Ryu made a face of annoyance and crossed his arms in disapproval as a set of blue eyes glanced over to him. "lol nigga quit ur bitchin".
Quickly turning his head to the source of the taunt, Ryu glared at a blonde boy laying in the middle of the floor with his hands behind his head, staring at him with a cocky grin. "Don't make me kick your ass, Shulk." retorted the muscle bound young man, before throwing the nearest object at him, which just so happened to be a can of Pac-Peaches. Without a flinch Shulk caught the can and began tossing it into the air repeatedly.
"Whoa there babycakes, ya don't have to be so salty." He said with a shit-eating grin.

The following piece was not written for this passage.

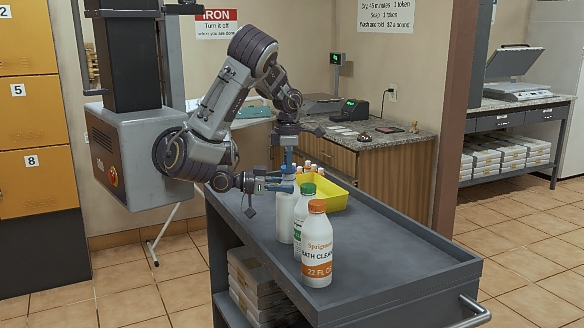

A tall, very pale man with sex viruses emerged from a back room of the bus, his hands on his hips in a dominating stance. "What in the world are you boys arguing about?" he questioned.
"Ryu is being a pouty fuckboi again" said Shulk, focusing on the can of Pac-Peaches he was tossing in the air. "Marth? What's actually going on here?"

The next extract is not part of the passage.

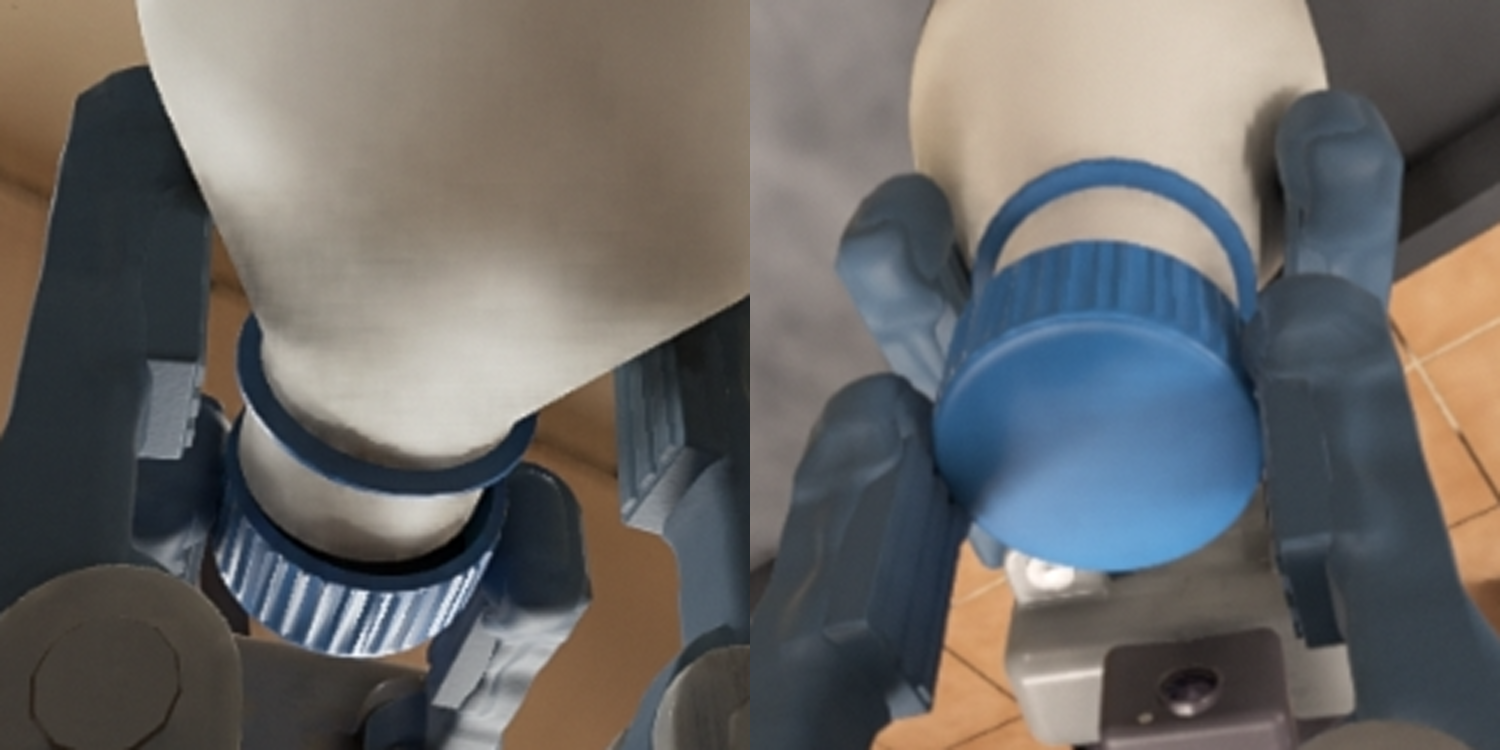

"They're both being babies." Marth replied quickly, paying all his attention to his sick guitar riff. As Wii Fit Dad sighed, he returned to the room from whence he came, and Ryu turned to a short, muscular boy reading a body building magazine. He obviously learns a lot from the magazines, judging from the muscles bulging through his tank top.
"What do you think, Mac?" Ryu questioned.
"Don't drag me into this." He said quickly and simply.
Letting out a long exaggerated grunt, Ryu slammed his head back against the wall before shouting, "Mario! When the hell are we gonna get to Kanto?"
The big nosed, thick mustached bus driver wearing patriotically colored overalls and cap glances back quickly before returning his attention to the road and speaking with a loud voice, "It'll be-a-maybe another few hours."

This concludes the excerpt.